Il y a cinq ans, le 18 août 2020, l’histoire du Mali basculait : les militaires renversaient le président Ibrahim Boubacar Keïta au nom de la lutte contre la corruption et du combat contre le jihadisme. Deux coups d’État plus tard, une transition confisquée par le colonel Assimi Goïta et son entourage, un climat sécuritaire toujours plus délétère… le pays s’interroge : que reste-t-il des promesses de la junte ?
La question résonne d’autant plus que, la semaine dernière, Bamako a annoncé l’arrestation d’au moins 55 militaires accusés de complot. Un « coup d’État dans le coup d’État », analyse Oumar Berté, chercheur associé à l’Université de Rouen, qui y voit un signe inquiétant de fractures internes au sein de l’armée malienne. Le malaise est d’autant plus fort que le pays reste confronté à des attaques jihadistes dans toutes ses régions, du nord au sud, jusqu’à Bamako même où l’avion présidentiel a récemment été détruit lors d’une offensive coordonnée.

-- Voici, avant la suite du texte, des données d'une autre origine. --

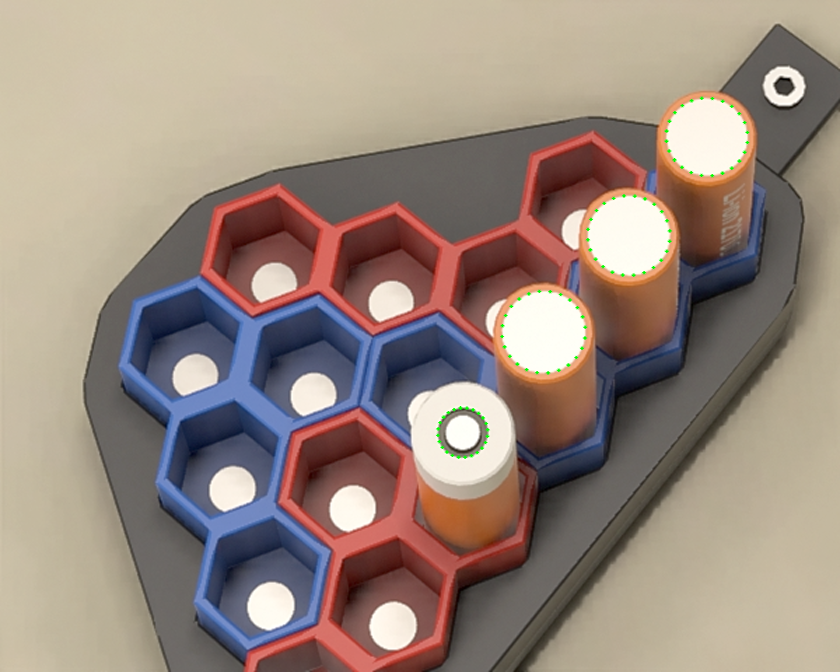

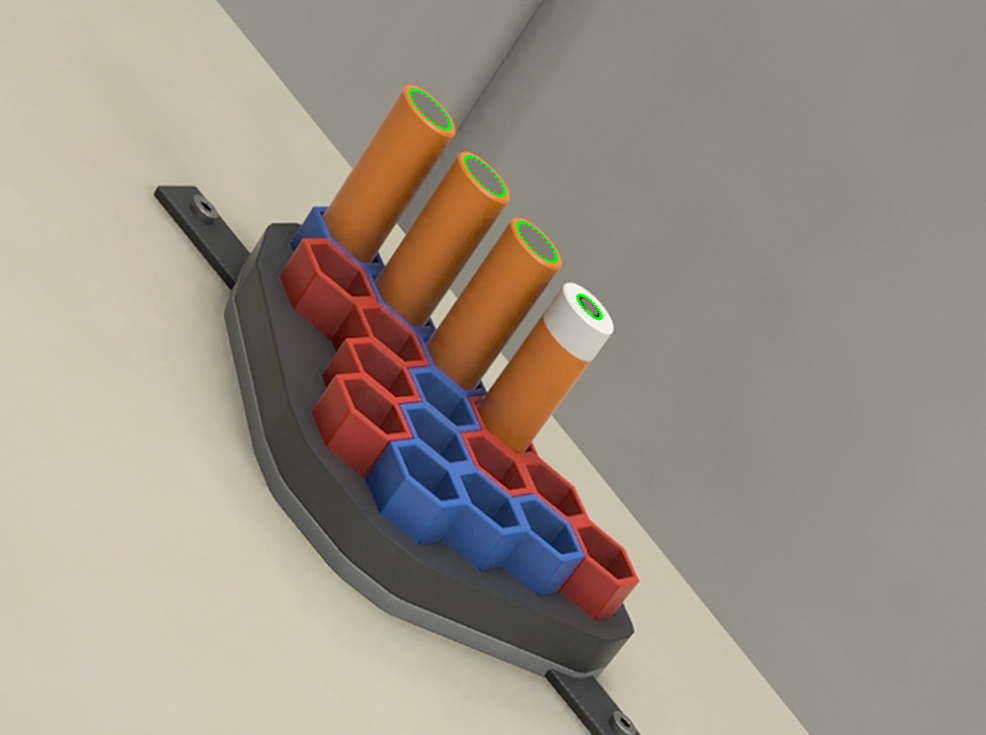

L’affaire a pris une dimension internationale avec l’implication supposée d’un Français, Yann Vézilier, accusé d’espionnage par Bamako et présenté par Paris comme un simple membre de l’ambassade. « C’est un classique : chaque fois que la junte est en difficulté, elle met en cause la France », rappelle Berté, soulignant ce bras de fer permanent qui nourrit le discours souverainiste des autorités.
Sur le terrain militaire, le bilan est contrasté. La reprise de Kidal aux rebelles, aux côtés des mercenaires du groupe russe Wagner, avait marqué un tournant. Mais depuis, les défaites se sont multipliées, jusqu’au départ de Wagner en juin dernier. Son remplaçant, Africa Corps, piloté directement par l’État russe, hérite d’un champ de bataille instable et d’enjeux miniers colossaux. « Wagner a échoué, la Russie cherche désormais à contrôler elle-même l’équation militaire et économique », analyse le chercheur.
À cela s’ajoute un net recul démocratique : partis politiques dissous, médias muselés, libertés publiques réduites à peau de chagrin. La bascule, selon Berté, remonte à 2021, lorsque Goïta s’est autoproclamé président de la transition. Depuis, la junte gouverne sans complexe, verrouillant l’espace politique et réduisant les contre-pouvoirs au silence.
Sur le plan régional, l’Alliance des États du Sahel (AES), créée avec le Burkina Faso et le Niger après la sortie fracassante de la CEDEAO, peine à convaincre. « En dehors de quelques réunions et d’une coopération militaire limitée, l’AES ne dispose ni de fonds, ni de stratégie concrète », souligne Oumar Berté. Une union plus politique que pratique, où la solidarité affichée peine à masquer l’absence de résultats tangibles.
Cinq ans après la chute d’IBK, le Mali reste donc pris dans une équation paradoxale : plus souverainiste que jamais, mais plus isolé, affaibli par la persistance des violences, la fragilité de ses alliances et la dérive autoritaire de ses dirigeants.